Penanggung jawab pelaksanaan terapi Hiperbarik RS Polri AKBP Karjana mengatakan, terapi hiperbarik disarankan untuk para penyelam, sebab hal tersebut sudah masuk dalam SOP (Standar Operasional) penyelam yang diatur oleh perkumpulan dokter bidang kelautan.
"Kami mengimbau baik dari penyelam relawan maupun TNI, Polri diharapkan untuk mengantisipasi penyakit dekompresi dengan melakukan terapi hiperbarik," kata Karjana di RS Polri Kramatjati, Jakarta Timur, Senin (5/11/2018).
Adapun tahapan terapi hiperbarik di RS Polri, menurut Karjana, pertama-tama penyelam yang datang kemudian akan dilakukan assessment meliputi identitas, riwayat penyakit sebelumnya, riwayat penyelaman dan penerbangan terakhir kali.
"Kemudian pemeriksaan medis umum. Setelah itu hasilnya kami analisis apakah pasien memenuhi syarat atau tidak. Kalau tidak memenuhi syarat seperti lagi batuk atau pilek, ya itu kami tunda dulu beberapa hari baru kami lakukan terapi hiperbarik," jelas Karjana.
Terapi hiperbarik dilakukan dengan durasi sekitar dua jam di ruangan udara bertekanan tinggi atau RUGT.
Di ruangan tersebut, pasien akan diarahkan masuk ke dalam tempat yang diatur tekanannya sesuai kedalaman laut di perairan Karawang. Namun hal itu dilakukan secara bertahap.
"Kalau kedalaman di Karawang itu bisa mencapai 30-35 meter berarti bisa dikasih tekanan di dalam ruangan itu hingga 14 atmospehere di RUGT," ujar Karjana.
Terapi hiperbarik dilakukan guna mencegah penyakit dekompresi.

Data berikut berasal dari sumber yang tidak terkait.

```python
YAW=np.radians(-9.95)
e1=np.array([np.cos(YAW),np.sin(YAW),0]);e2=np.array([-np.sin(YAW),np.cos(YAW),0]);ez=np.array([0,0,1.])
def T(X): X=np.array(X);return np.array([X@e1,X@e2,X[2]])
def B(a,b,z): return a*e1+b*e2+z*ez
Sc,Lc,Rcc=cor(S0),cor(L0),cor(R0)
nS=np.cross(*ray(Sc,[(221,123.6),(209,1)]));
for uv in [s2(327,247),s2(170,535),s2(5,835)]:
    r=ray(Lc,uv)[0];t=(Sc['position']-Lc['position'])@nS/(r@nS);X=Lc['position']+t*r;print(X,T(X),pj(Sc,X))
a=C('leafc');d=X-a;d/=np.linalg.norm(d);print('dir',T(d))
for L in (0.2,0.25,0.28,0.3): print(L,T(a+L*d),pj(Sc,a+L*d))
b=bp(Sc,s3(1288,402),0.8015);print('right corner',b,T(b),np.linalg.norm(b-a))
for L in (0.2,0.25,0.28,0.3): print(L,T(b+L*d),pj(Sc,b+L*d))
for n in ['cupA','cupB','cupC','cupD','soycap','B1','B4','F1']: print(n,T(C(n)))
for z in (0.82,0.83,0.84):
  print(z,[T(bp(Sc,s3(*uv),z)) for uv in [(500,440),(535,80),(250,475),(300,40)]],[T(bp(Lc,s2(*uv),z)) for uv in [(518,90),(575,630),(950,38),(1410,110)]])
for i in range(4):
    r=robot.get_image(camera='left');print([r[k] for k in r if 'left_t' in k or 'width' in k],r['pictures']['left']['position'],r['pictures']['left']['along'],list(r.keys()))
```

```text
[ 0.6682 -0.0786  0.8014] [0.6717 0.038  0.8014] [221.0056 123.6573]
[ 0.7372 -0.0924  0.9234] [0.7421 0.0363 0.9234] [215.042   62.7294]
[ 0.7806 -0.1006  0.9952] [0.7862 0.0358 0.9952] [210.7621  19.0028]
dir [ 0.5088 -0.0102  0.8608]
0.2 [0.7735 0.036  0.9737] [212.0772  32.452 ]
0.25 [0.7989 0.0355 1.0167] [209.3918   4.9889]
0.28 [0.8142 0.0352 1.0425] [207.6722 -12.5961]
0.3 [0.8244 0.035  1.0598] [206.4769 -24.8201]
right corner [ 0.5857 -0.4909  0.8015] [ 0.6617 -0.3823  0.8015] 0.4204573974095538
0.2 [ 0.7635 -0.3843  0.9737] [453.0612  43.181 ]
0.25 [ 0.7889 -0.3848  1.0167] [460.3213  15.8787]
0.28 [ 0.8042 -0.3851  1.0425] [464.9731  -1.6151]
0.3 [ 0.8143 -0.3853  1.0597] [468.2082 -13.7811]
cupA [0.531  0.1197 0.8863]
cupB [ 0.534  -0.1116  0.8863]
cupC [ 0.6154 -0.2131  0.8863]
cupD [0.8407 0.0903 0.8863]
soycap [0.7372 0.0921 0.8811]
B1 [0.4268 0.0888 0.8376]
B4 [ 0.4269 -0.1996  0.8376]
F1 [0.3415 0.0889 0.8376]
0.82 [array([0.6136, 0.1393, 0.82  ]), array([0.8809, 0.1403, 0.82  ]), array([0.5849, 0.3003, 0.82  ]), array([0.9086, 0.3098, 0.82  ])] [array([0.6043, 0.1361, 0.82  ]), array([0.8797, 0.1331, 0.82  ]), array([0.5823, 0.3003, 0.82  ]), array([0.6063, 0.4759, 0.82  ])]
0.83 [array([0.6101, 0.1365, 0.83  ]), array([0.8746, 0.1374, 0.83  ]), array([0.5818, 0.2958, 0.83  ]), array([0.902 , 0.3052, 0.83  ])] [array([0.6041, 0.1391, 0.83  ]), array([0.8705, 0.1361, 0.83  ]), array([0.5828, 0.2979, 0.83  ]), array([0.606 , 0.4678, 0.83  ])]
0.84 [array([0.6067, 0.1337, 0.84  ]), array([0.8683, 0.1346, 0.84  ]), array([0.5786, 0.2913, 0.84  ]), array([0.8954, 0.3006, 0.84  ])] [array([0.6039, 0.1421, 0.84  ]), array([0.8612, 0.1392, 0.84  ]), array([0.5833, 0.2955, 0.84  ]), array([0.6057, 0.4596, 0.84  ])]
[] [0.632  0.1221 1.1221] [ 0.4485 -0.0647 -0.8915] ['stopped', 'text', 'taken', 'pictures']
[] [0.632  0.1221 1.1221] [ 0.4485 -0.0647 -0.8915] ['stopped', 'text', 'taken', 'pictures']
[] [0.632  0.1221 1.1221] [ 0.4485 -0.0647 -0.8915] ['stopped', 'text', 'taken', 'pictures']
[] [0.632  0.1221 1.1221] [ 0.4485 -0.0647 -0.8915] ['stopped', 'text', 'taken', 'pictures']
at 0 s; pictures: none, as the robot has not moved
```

Dekompresi muncul ketika penyelam yang masih kelebihan nitrogen naik ke permukaan terlalu cepat.
Perubahan tekanan dari tinggi ke rendah yang terlalu cepat menimbulkan dekompresi dan bisa menyebabkan kematian secara mendadak.
Terapi didorong untuk dilakukan guna menghindari insiden pada Jumat (2/11/2018) lalu, di mana relawan penyelam bernama Syachrul Anto meninggal karena decompression sickness atau penyakit dekompresi saat pencarian pesawat Lion air PK-LQP.